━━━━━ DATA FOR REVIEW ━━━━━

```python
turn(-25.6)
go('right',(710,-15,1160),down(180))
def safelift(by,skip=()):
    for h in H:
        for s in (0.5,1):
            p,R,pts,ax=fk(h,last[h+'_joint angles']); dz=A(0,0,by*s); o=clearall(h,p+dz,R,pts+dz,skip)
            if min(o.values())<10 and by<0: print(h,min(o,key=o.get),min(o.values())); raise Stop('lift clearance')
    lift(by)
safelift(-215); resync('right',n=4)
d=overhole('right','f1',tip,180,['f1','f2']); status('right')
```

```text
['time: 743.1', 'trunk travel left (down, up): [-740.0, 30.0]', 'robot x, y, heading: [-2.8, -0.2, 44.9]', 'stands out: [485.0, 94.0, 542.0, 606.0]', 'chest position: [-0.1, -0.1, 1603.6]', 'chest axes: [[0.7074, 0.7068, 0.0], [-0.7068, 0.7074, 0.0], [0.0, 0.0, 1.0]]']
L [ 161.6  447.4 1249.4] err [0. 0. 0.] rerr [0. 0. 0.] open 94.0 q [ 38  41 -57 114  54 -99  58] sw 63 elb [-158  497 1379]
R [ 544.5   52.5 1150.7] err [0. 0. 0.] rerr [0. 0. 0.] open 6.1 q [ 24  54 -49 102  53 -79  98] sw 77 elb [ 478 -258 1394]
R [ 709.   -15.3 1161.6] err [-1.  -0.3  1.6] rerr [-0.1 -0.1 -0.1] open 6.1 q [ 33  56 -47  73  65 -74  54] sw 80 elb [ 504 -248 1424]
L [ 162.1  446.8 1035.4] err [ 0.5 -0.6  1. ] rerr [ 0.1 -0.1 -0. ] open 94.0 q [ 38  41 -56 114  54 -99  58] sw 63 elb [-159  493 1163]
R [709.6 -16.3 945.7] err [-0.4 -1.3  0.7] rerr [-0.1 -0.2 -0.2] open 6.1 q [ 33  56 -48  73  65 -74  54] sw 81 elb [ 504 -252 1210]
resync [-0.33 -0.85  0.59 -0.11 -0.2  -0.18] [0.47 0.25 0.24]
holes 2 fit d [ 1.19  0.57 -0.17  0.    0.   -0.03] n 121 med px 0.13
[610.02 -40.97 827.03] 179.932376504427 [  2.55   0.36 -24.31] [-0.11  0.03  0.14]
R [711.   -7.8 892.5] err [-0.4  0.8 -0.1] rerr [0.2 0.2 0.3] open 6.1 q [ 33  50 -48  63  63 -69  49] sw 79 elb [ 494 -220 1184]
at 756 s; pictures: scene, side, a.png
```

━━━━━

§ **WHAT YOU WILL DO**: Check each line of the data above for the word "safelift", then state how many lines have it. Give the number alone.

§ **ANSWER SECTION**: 2